How do I extract a column from a data.table as a vector by its position? Below are some code snippets I have tried:

DT<-data.table(x=c(1,2),y=c(3,4),z=c(5,6)) DT #   x y z #1: 1 3 5 #2: 2 4 6 

I want to get this output using column position

DT$y  #[1] 3 4 is.vector(DT$y) #[1] TRUE 

Other way to get this output using column position

DT[,y]  #[1] 3 4 is.vector(DT[,y]) #[1] TRUE 

This doesn't give a vector

DT[,2,with=FALSE] #   y #1: 3 #2: 4 is.vector(DT[,2,with=FALSE]) #[1] FALSE 

Those two doesn't work:

DT$noquote(names(DT)[2]) # Doesn't work #Error: attempt to apply non-function  DT[,noquote(names(DT)[2])] # Doesn't work #[1] y 

And this doesn't give a vector:

DT[,noquote(names(DT)[2]),with=FALSE] # Not a vector #   y #1: 3 #2: 4 is.vector(DT[,noquote(names(DT)[2]),with=FALSE]) #[1] FALSE 

Answer 1

A data.table inherits from class data.frame.

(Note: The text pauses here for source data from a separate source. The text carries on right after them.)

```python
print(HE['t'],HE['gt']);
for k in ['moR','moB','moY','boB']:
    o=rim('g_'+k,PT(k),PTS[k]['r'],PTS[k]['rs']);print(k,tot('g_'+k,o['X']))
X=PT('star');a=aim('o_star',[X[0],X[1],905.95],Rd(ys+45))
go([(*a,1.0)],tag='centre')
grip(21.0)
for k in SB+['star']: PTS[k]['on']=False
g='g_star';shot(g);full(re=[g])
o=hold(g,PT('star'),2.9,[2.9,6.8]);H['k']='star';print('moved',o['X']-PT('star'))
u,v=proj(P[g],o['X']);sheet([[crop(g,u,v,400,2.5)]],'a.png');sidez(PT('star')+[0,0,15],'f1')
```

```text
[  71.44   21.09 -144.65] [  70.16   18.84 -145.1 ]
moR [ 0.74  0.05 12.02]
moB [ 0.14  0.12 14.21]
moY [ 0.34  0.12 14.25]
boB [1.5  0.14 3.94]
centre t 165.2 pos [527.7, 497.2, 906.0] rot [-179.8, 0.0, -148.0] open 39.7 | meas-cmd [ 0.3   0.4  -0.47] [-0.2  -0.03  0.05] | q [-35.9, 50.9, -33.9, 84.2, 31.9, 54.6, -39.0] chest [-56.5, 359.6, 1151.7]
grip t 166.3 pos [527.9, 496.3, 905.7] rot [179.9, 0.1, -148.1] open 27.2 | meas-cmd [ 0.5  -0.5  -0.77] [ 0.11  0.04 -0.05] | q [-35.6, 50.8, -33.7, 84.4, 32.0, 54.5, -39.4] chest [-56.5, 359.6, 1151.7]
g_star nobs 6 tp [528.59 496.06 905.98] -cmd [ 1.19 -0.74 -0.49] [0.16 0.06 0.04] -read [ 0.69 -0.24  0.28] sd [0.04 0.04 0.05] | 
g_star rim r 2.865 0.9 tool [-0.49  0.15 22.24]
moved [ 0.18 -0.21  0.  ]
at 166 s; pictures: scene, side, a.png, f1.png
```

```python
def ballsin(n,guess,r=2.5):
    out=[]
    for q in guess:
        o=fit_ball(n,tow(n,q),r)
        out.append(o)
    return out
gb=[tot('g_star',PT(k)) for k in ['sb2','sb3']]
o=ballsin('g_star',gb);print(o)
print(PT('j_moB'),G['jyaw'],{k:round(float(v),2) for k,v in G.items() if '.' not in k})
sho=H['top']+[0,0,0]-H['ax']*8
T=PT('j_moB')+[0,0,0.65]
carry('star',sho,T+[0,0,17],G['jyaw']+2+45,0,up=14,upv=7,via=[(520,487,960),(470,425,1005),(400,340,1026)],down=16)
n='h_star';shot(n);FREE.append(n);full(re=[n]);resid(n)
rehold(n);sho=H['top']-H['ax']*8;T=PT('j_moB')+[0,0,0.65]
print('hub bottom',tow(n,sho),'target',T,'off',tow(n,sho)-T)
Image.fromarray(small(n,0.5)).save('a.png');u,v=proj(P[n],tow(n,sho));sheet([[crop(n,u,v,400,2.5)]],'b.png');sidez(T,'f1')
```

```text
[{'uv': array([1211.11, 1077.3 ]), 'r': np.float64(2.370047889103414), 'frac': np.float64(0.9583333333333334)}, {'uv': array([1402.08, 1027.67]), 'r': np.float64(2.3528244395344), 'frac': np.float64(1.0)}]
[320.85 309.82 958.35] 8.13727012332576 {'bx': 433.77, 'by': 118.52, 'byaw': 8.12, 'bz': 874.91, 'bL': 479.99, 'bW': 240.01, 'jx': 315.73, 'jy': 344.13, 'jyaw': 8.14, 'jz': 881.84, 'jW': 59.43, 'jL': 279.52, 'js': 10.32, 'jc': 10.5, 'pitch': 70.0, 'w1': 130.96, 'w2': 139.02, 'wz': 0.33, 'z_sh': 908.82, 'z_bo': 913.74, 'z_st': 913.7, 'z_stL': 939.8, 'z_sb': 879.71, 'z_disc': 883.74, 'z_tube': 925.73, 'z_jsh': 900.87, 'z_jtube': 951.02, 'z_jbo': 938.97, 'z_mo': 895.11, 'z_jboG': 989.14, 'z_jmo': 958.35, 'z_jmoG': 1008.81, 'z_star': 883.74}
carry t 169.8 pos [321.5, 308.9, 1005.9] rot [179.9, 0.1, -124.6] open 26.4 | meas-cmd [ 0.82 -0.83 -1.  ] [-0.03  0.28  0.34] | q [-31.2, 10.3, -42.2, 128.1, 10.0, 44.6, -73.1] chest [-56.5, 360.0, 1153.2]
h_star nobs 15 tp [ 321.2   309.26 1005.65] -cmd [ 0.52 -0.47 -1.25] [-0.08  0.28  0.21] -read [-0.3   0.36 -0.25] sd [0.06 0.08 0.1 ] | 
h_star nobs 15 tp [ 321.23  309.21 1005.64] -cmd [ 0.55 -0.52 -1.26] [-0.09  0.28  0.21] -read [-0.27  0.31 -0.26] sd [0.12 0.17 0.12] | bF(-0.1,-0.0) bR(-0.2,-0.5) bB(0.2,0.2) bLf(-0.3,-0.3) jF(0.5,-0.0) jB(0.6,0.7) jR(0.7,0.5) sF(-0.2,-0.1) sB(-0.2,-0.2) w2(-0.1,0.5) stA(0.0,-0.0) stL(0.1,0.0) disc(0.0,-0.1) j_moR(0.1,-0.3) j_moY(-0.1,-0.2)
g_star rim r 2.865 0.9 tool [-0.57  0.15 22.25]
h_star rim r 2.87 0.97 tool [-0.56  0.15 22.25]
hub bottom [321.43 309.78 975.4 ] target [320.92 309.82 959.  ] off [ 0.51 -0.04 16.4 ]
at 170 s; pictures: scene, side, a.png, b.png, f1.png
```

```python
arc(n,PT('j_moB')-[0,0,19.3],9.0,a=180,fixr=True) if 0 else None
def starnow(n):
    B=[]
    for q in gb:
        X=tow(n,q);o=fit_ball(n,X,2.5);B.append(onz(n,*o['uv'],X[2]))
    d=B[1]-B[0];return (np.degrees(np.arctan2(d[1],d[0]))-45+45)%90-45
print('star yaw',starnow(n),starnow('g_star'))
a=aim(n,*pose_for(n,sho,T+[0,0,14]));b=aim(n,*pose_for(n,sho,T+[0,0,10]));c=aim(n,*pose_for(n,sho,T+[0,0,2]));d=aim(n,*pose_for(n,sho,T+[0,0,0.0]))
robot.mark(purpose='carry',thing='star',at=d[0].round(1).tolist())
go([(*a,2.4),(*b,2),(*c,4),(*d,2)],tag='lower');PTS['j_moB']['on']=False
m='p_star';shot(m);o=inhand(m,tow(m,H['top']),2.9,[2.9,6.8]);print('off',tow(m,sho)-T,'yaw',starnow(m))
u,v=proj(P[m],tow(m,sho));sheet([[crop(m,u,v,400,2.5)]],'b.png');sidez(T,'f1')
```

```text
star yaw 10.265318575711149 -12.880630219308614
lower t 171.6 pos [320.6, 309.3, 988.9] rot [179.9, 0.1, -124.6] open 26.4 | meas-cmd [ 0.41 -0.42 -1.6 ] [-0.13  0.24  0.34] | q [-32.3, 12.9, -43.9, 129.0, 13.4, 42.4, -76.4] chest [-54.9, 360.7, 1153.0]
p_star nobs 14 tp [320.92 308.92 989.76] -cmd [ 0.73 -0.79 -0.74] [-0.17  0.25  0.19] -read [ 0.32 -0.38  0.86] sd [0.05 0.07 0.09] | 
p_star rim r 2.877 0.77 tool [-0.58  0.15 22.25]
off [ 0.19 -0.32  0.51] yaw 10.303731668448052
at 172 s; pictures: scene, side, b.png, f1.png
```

Therefore it is a list (of column vectors) internally and can be treated as such.

is.list(DT) #[1] TRUE 

Fortunately, list subsetting, i.e. [[, is very fast and, in contrast to [, package data.table doesn't define a method for it. Thus, you can simply use [[ to extract by an index:

DT[[2]] #[1] 3 4